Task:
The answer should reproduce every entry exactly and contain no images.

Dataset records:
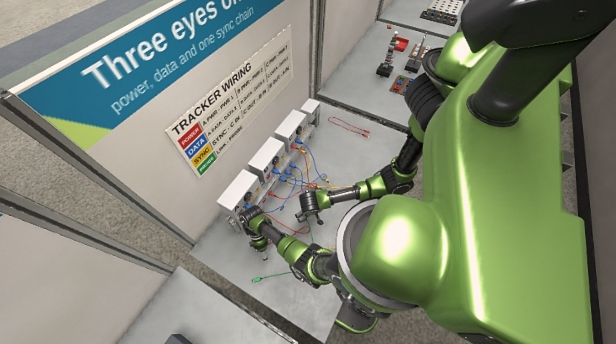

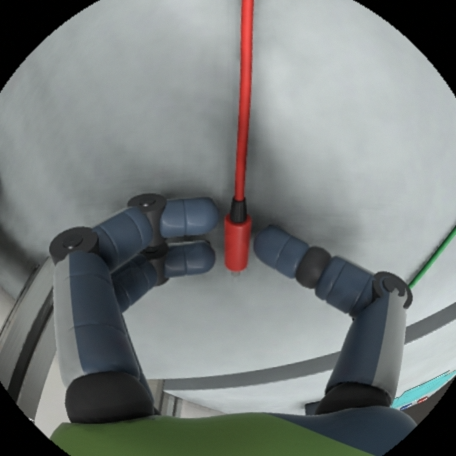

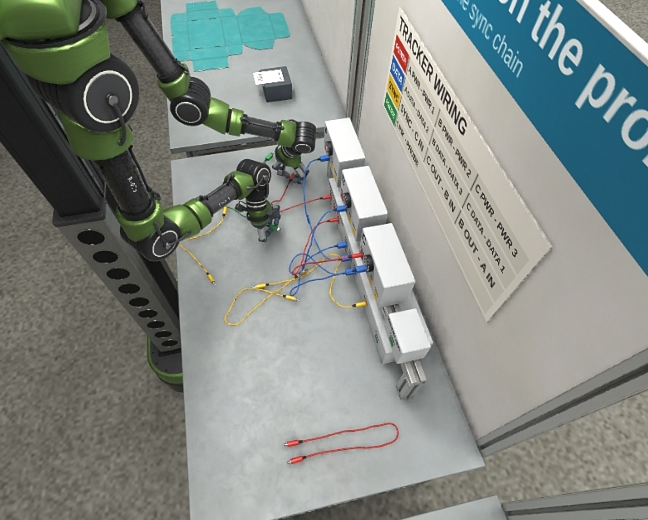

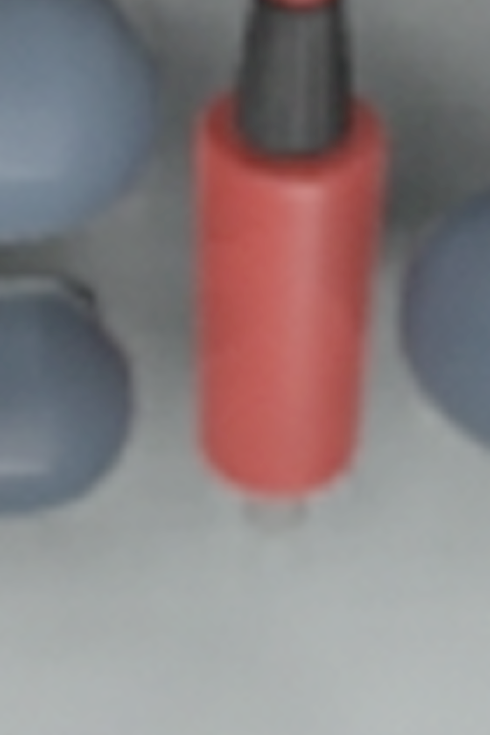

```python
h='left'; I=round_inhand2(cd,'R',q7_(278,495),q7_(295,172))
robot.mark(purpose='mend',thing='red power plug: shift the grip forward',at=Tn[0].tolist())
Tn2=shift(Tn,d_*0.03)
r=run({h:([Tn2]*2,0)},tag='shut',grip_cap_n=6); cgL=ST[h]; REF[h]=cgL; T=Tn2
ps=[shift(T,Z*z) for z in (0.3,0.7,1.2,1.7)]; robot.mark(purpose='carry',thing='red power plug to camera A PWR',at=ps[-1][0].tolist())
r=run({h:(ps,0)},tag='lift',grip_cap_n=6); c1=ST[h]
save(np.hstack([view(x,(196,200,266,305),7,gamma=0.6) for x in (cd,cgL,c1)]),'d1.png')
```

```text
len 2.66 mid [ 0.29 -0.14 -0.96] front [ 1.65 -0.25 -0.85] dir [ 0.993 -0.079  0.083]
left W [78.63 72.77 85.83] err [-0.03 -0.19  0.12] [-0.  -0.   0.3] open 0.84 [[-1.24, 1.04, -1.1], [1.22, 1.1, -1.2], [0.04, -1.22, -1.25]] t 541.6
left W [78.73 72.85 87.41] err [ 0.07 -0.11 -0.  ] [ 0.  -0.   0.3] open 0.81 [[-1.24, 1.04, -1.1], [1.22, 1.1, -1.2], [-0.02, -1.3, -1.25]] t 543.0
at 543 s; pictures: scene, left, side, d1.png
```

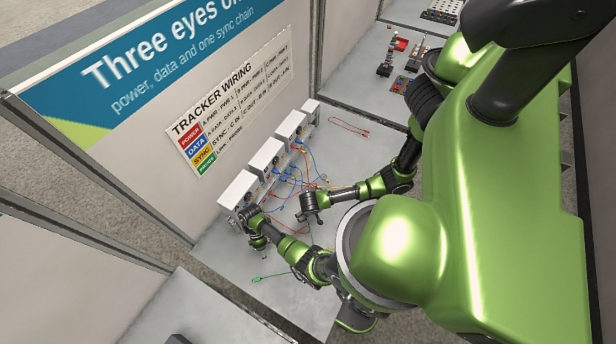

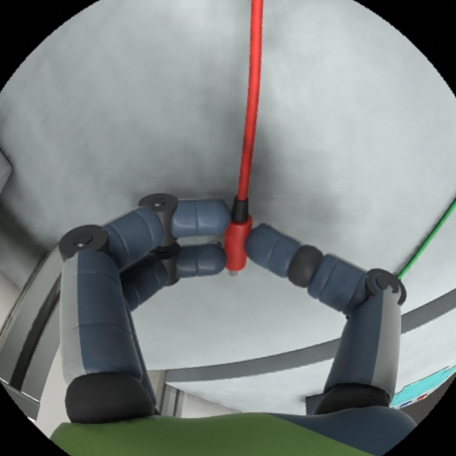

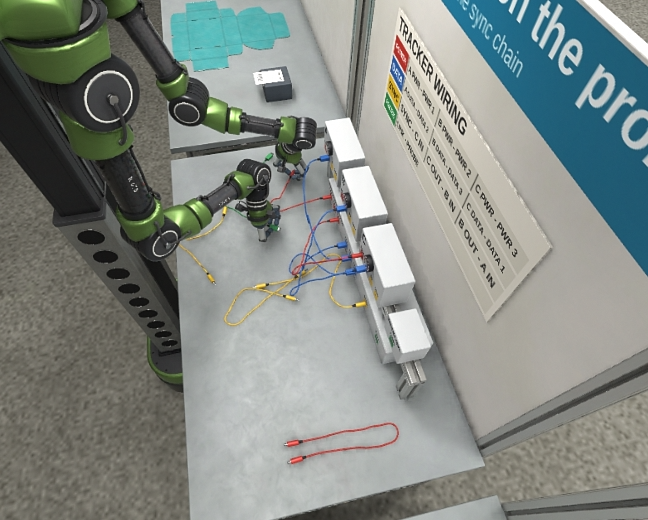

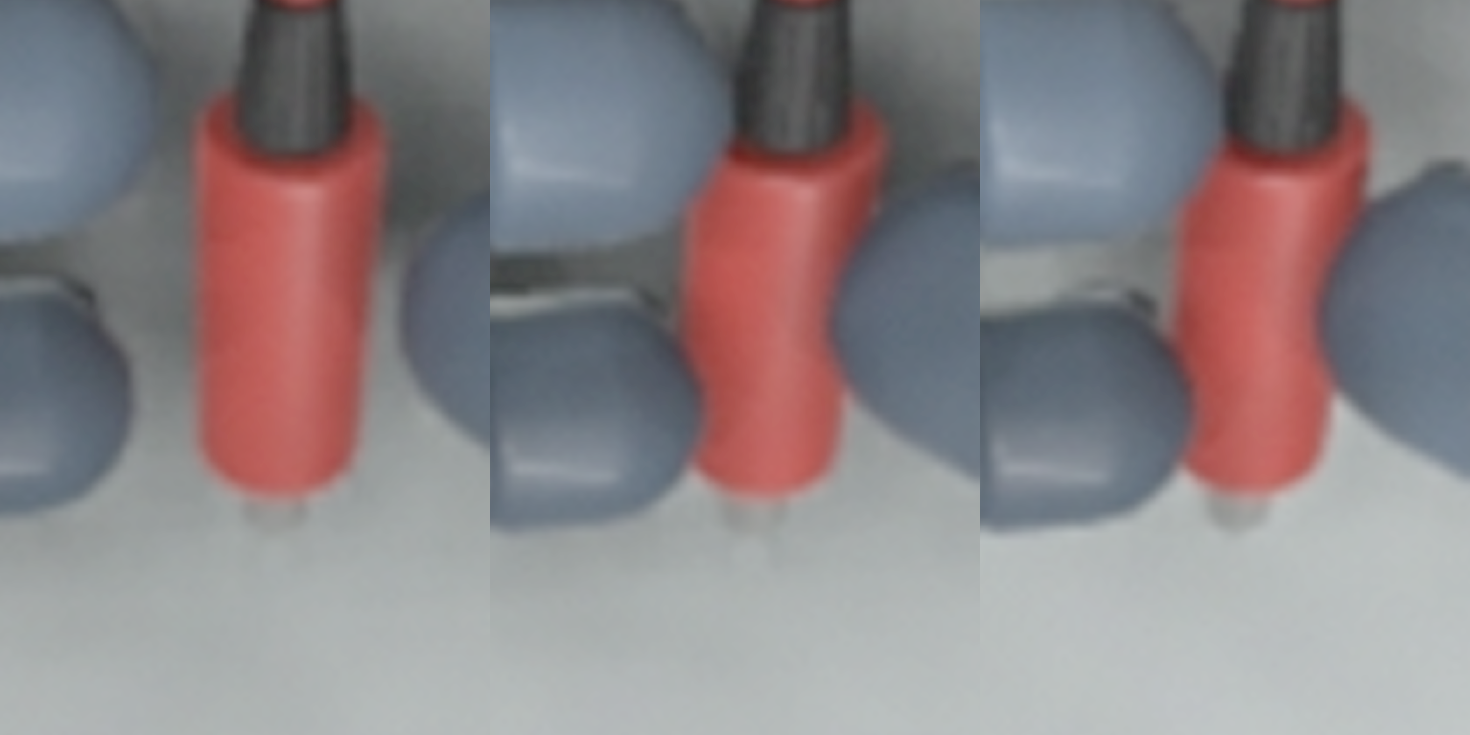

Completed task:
```python
h='left'; I=round_inhand2(cd,'R',q7_(278,495),q7_(295,172))
robot.mark(purpose='mend',thing='red power plug: shift the grip forward',at=Tn[0].tolist())
Tn2=shift(Tn,d_*0.03)
r=run({h:([Tn2]*2,0)},tag='shut',grip_cap_n=6); cgL=ST[h]; REF[h]=cgL; T=Tn2
ps=[shift(T,Z*z) for z in (0.3,0.7,1.2,1.7)]; robot.mark(purpose='carry',thing='red power plug to camera A PWR',at=ps[-1][0].tolist())
r=run({h:(ps,0)},tag='lift',grip_cap_n=6); c1=ST[h]
save(np.hstack([view(x,(196,200,266,305),7,gamma=0.6) for x in (cd,cgL,c1)]),'d1.png')
```

```text
len 2.66 mid [ 0.29 -0.14 -0.96] front [ 1.65 -0.25 -0.85] dir [ 0.993 -0.079  0.083]
left W [78.63 72.77 85.83] err [-0.03 -0.19  0.12] [-0.  -0.   0.3] open 0.84 [[-1.24, 1.04, -1.1], [1.22, 1.1, -1.2], [0.04, -1.22, -1.25]] t 541.6
left W [78.73 72.85 87.41] err [ 0.07 -0.11 -0.  ] [ 0.  -0.   0.3] open 0.81 [[-1.24, 1.04, -1.1], [1.22, 1.1, -1.2], [-0.02, -1.3, -1.25]] t 543.0
at 543 s; pictures: scene, left, side, d1.png
```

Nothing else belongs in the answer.